Elinor Ostrom’s work suggests that people often find voluntary solutions to problems that impose third-party costs. Her work often focused on an idea known as the Tragedy of the Commons. Although this issue is somewhat distinct from the discussion of externalities, the issue with incentives is quite similar. For example, consider a forest that exists outside a small town. No one owns the property rights to the forest. The Tragedy of the Commons suggests that the forest will be exhausted by overuse since no one has the ability to exclude anyone else from the forest and every tree that gets cut down is one fewer tree available to others.
Yet, Ostrom showed that communal forests in Switzerland did not suffer from this problem. The villages near the communal forests created rules that dictated which trees could be cut down, when they could be cut down, and how people would be punished if they violated these rules.
Casey Mulligan’s recent work on externalities builds on this type of argument, pointing out that people have incentives to cooperate to solve externality problems.
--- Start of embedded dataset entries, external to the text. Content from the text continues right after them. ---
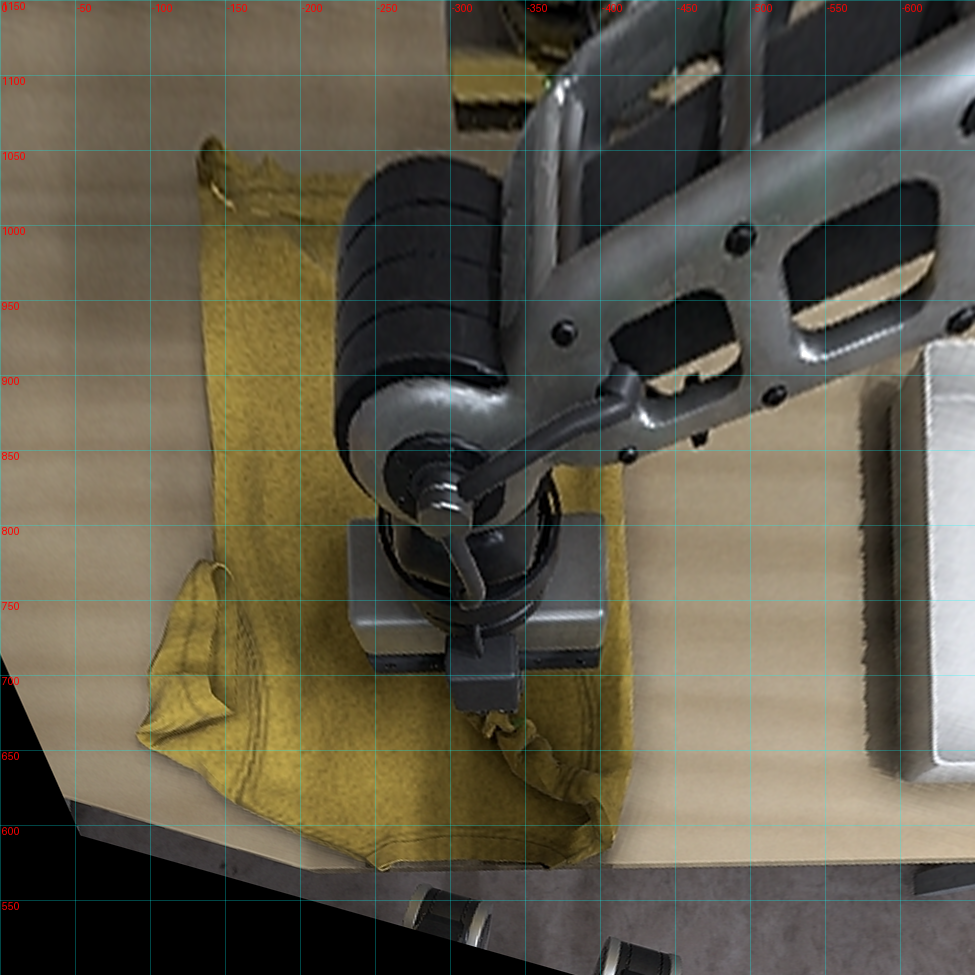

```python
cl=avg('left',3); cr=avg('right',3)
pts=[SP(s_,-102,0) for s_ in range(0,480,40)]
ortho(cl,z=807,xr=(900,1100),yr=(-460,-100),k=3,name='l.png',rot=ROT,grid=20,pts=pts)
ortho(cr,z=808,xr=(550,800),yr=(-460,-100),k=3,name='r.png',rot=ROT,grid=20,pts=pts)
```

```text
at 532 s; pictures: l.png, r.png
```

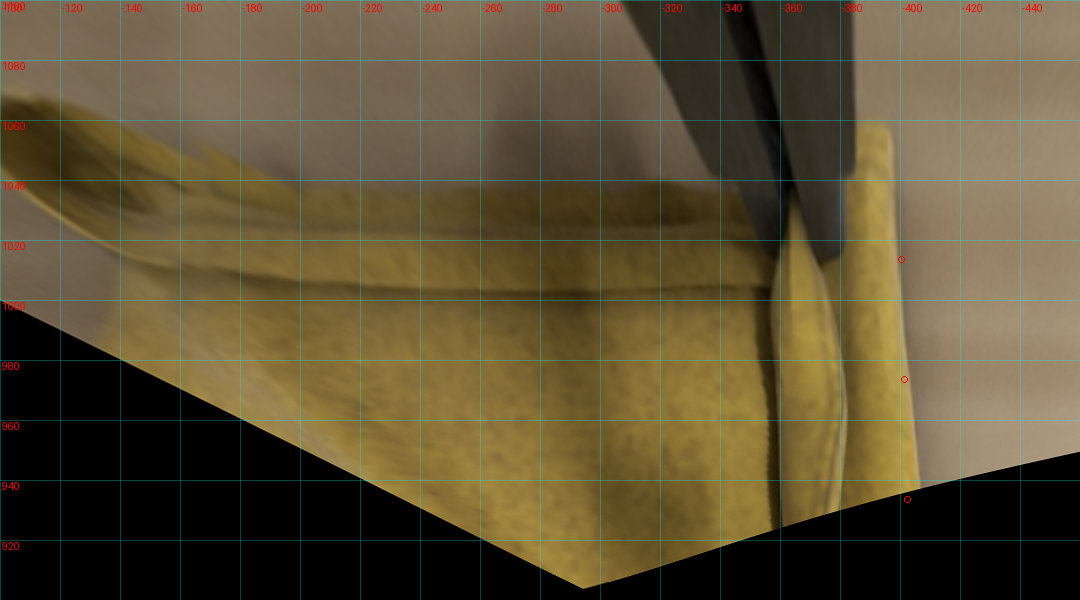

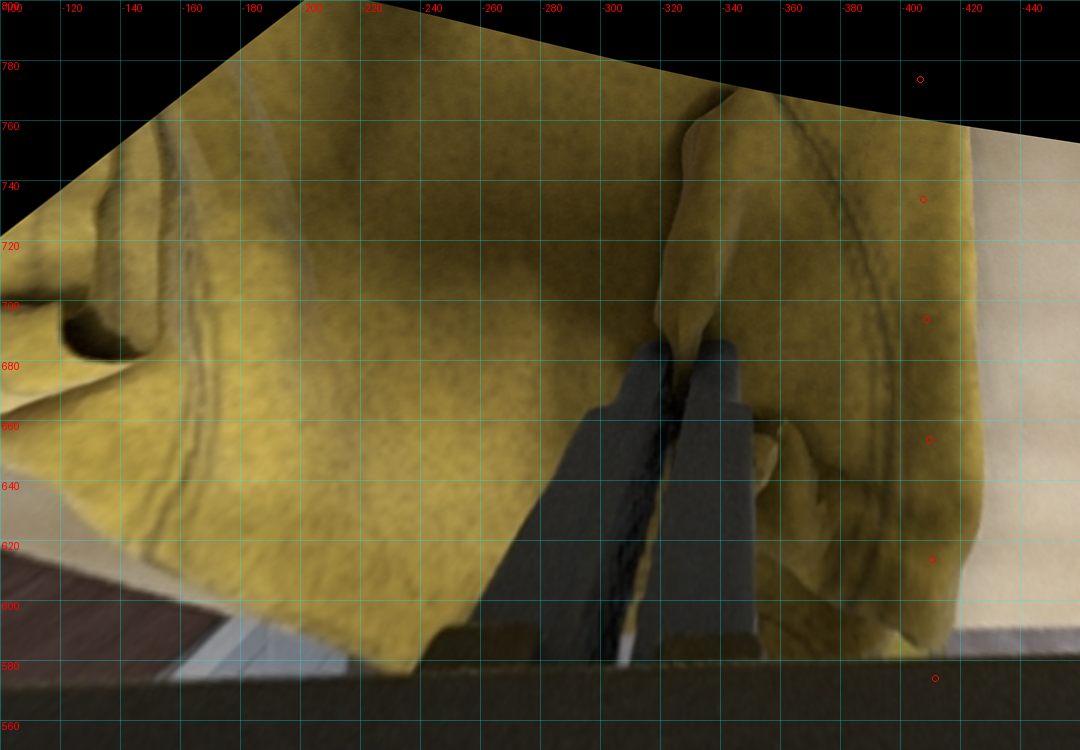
Because cooperation is costly, the use of cooperation might not get one to the socially optimal outcome. However, the use of cooperation is a clear improvement over the standard result in the absence of some policy solution. In fact, once one takes into account the role of cooperation, policy aimed at correcting an externality might be overkill.
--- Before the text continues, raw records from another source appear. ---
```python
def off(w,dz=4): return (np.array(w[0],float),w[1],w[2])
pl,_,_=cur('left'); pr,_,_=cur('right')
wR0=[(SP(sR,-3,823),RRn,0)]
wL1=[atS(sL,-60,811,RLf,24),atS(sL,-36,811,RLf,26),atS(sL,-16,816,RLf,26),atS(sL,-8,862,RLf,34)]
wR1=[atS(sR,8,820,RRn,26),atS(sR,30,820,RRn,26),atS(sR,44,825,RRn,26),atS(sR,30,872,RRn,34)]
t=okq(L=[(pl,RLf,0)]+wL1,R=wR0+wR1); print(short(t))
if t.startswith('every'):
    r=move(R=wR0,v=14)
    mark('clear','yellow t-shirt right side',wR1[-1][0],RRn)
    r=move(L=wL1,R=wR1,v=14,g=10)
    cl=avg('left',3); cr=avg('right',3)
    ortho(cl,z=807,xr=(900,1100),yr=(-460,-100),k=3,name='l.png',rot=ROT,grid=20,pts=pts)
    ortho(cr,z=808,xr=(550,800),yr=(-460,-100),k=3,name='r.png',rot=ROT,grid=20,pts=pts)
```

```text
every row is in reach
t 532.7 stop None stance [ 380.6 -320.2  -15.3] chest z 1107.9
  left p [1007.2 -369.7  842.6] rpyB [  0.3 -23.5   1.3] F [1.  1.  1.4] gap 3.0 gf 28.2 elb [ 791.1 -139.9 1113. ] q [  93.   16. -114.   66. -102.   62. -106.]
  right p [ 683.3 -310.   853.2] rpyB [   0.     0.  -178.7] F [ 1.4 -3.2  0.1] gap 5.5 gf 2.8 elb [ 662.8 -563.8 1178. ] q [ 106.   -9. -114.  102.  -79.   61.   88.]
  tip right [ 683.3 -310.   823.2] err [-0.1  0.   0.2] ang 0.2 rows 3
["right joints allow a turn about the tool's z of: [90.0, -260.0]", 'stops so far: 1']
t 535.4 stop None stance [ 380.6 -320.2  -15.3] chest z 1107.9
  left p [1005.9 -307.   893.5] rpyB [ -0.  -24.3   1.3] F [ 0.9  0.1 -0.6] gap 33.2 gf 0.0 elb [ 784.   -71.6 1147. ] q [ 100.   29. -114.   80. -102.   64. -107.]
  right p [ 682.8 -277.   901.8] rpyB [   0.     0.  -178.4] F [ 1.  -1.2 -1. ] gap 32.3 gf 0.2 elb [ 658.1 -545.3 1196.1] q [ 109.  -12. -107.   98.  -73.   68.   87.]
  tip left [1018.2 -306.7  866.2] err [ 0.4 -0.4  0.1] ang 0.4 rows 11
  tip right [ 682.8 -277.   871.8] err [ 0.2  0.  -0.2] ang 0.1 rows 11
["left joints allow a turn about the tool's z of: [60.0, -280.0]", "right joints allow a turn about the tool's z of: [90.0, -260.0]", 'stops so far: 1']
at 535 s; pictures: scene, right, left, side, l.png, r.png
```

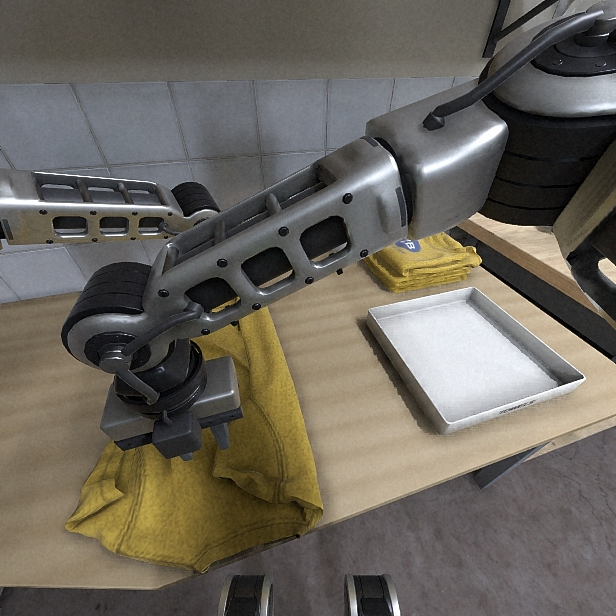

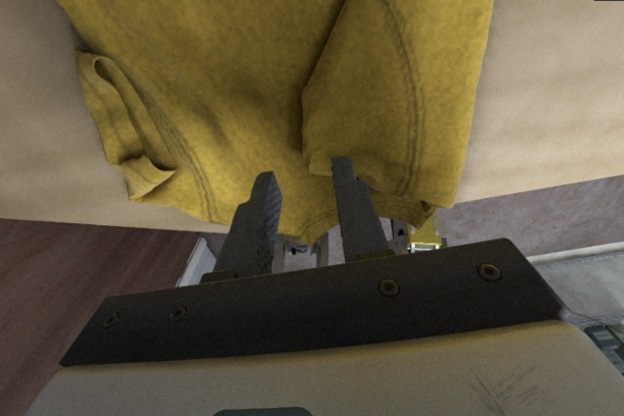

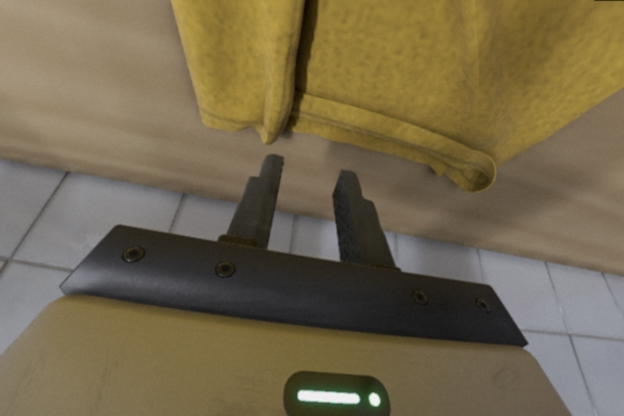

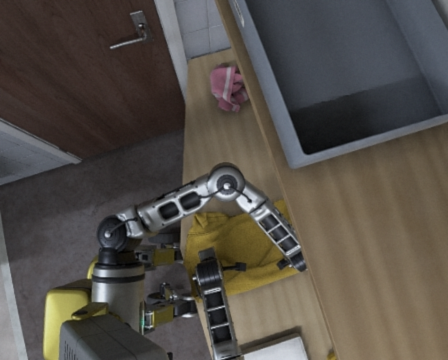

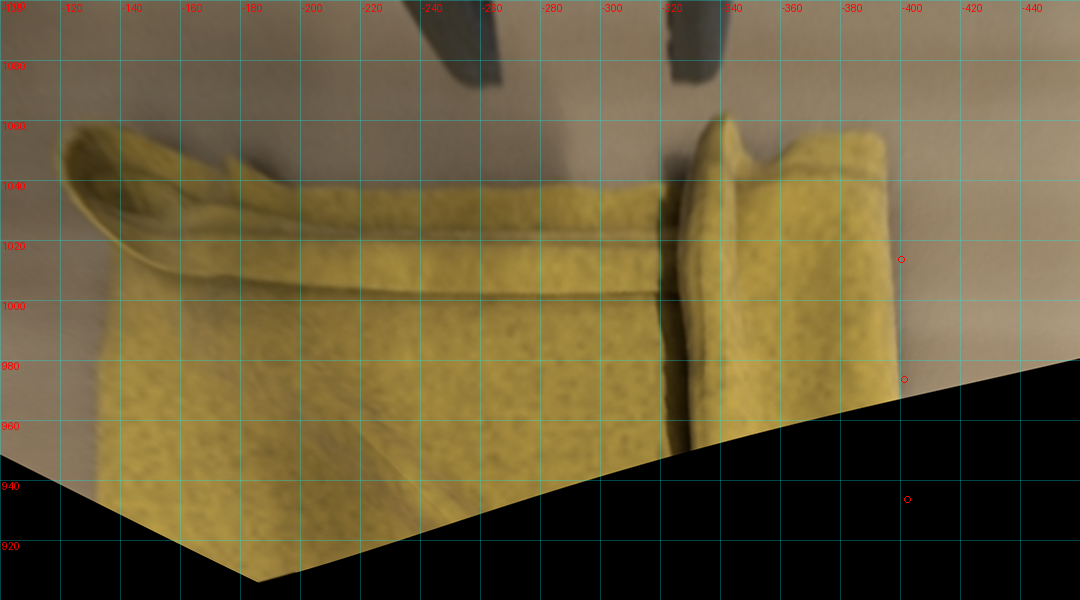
A particularly interesting aspect of Mulligan’s work is in regards to things like pandemics. Most people tend to think of externalities associated with a pandemic in epidemiological terms. In other words, they tend think that when people go out in public or otherwise interact with other people and possibly have an infectious disease (knowingly or otherwise), those people are imposing a cost on others. As was observed during the Covid-19 pandemic, the overwhelming response to this external cost was to enact policies that limit human interaction in public settings. However, what Mulligan points out is that group cooperation often mitigates a number of these effects. Places like schools, hospitals, and workplaces have incentives to come up with ways to mitigate the spread of infectious diseases. What this suggests is that although there are negative externalities associated with human interaction when an infectious disease is present, cooperation enabled by human interaction is often aimed at mitigating those very costs. Thus, attempts to limit human interaction might be counterproductive.
As I wrote at the beginning of the post, we tend to spend a lot of time writing about externalities. Hopefully, this post has given people a sense of why the topic of externalities is one that warrants deeper thought and discussion than the typical introductory textbook analysis.
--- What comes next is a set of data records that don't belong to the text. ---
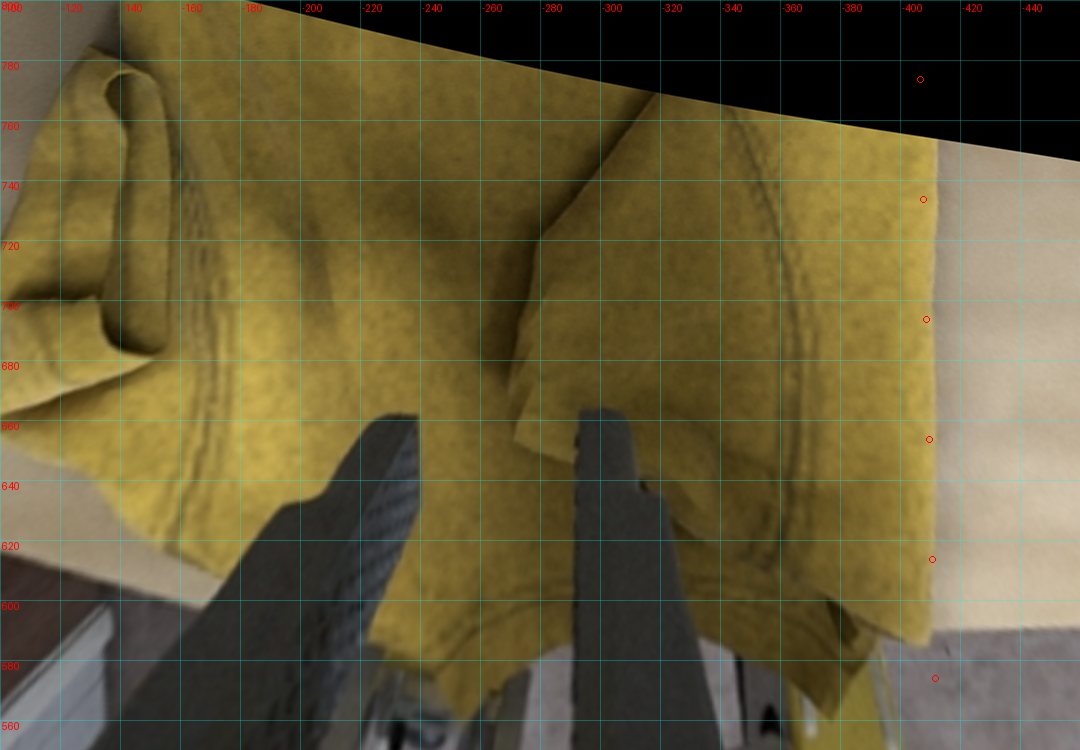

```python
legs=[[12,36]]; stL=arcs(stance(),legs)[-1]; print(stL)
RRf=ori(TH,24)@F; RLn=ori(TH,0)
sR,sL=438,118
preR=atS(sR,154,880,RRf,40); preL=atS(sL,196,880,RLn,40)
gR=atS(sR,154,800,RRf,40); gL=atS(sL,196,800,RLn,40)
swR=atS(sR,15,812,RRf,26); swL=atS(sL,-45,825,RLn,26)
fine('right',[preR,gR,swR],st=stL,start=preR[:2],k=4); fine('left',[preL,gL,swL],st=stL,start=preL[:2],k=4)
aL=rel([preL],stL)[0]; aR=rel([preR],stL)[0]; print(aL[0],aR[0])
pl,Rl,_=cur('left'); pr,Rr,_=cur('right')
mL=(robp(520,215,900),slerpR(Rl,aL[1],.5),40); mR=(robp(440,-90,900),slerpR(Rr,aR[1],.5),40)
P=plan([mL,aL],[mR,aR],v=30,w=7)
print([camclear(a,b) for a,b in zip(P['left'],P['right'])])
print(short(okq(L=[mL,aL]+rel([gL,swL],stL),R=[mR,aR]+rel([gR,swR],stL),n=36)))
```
Great piece!, I just wanted to let you know that building on E. Ostrom's work on externalities and on Mulligan's work on externalities, you can consult two recent pieces on the nature of externalities and their properties that are very close to what you guys are saying:
1. On the nature and structure of externalities
https://link.springer.com/article/10.1007/s11127-023-01098-1
2. Elinor Ostrom and public health: https://www.tandfonline.com/doi/full/10.1080/03085147.2022.2028973
In fact, we are just publishing a 'special issue' at public choice on externalities that will be out very soon
This is a great post that really challenges the conventional wisdom about externalities. It makes me wonder why the first thought of so many economists was to support taxes to combat them and how those thoughts went unchallenged for so long. Do you have any insight on that matter?